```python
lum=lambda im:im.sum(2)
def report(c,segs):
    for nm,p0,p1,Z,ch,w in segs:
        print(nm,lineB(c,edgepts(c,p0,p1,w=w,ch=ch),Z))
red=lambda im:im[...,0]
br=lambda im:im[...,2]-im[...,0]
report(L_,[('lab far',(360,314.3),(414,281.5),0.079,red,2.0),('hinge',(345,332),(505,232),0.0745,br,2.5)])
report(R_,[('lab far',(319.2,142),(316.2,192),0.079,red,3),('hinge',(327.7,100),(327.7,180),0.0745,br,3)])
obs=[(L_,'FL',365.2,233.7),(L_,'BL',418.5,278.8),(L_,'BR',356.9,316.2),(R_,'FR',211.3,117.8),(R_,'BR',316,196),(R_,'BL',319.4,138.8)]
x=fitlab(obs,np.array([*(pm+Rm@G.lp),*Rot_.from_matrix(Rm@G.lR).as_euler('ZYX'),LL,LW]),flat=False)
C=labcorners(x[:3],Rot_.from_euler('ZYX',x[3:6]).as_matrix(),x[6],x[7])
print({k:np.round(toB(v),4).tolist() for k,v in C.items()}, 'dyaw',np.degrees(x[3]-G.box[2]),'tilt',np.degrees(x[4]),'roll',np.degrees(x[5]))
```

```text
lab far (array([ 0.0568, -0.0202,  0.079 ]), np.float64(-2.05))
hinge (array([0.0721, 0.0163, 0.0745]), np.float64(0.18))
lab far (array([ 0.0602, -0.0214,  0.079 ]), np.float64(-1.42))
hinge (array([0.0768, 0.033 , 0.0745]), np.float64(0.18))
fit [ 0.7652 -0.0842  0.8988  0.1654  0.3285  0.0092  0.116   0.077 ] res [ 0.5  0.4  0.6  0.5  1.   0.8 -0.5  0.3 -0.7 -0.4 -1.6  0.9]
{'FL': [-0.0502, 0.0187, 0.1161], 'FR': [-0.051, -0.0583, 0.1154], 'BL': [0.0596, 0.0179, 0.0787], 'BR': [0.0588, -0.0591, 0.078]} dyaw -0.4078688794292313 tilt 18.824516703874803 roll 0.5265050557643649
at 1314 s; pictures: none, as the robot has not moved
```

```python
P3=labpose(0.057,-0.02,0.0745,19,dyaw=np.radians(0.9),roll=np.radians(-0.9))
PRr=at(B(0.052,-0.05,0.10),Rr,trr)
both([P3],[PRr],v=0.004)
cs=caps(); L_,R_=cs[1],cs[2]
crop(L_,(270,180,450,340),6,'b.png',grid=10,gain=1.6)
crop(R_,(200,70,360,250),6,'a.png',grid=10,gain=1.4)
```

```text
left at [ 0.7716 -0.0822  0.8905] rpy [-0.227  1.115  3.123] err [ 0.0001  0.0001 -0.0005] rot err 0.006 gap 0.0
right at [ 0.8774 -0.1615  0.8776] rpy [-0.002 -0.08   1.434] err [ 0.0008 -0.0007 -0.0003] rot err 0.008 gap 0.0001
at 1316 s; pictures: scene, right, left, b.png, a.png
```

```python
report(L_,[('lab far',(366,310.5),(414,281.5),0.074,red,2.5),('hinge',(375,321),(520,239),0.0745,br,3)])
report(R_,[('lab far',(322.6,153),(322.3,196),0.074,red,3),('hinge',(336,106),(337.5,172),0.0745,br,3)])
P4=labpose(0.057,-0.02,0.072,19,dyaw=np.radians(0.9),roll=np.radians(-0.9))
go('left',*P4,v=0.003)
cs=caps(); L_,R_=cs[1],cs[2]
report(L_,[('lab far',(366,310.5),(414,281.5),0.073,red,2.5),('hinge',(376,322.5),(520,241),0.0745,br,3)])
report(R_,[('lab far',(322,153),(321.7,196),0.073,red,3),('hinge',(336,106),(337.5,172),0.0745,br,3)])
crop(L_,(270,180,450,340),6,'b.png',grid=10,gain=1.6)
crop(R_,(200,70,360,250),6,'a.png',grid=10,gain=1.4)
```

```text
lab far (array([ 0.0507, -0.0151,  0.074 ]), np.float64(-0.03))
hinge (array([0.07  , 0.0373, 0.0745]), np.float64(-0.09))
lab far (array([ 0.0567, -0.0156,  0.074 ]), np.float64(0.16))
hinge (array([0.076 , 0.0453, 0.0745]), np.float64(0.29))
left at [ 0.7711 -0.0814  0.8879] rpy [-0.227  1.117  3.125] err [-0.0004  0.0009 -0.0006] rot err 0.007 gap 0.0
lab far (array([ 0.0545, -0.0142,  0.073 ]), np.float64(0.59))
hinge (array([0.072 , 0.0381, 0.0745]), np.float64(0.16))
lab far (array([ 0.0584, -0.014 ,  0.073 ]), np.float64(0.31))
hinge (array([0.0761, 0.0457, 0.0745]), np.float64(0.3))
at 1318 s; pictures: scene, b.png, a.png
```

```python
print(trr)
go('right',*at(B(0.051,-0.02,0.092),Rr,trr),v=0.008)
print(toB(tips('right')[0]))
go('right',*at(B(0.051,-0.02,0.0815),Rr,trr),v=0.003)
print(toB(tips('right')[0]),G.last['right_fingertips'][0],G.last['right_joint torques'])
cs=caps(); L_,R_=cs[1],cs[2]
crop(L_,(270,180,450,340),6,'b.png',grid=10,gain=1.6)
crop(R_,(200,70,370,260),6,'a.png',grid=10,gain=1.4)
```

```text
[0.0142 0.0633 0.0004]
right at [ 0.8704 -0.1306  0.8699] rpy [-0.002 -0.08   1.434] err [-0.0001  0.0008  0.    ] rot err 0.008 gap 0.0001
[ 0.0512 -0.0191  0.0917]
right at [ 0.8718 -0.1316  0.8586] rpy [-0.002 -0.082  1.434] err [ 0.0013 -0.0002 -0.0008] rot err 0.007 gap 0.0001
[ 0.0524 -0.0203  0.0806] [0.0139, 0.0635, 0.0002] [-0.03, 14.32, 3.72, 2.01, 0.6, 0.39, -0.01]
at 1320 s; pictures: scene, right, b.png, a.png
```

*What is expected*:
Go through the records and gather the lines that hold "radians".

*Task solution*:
P3=labpose(0.057,-0.02,0.0745,19,dyaw=np.radians(0.9),roll=np.radians(-0.9))
P4=labpose(0.057,-0.02,0.072,19,dyaw=np.radians(0.9),roll=np.radians(-0.9))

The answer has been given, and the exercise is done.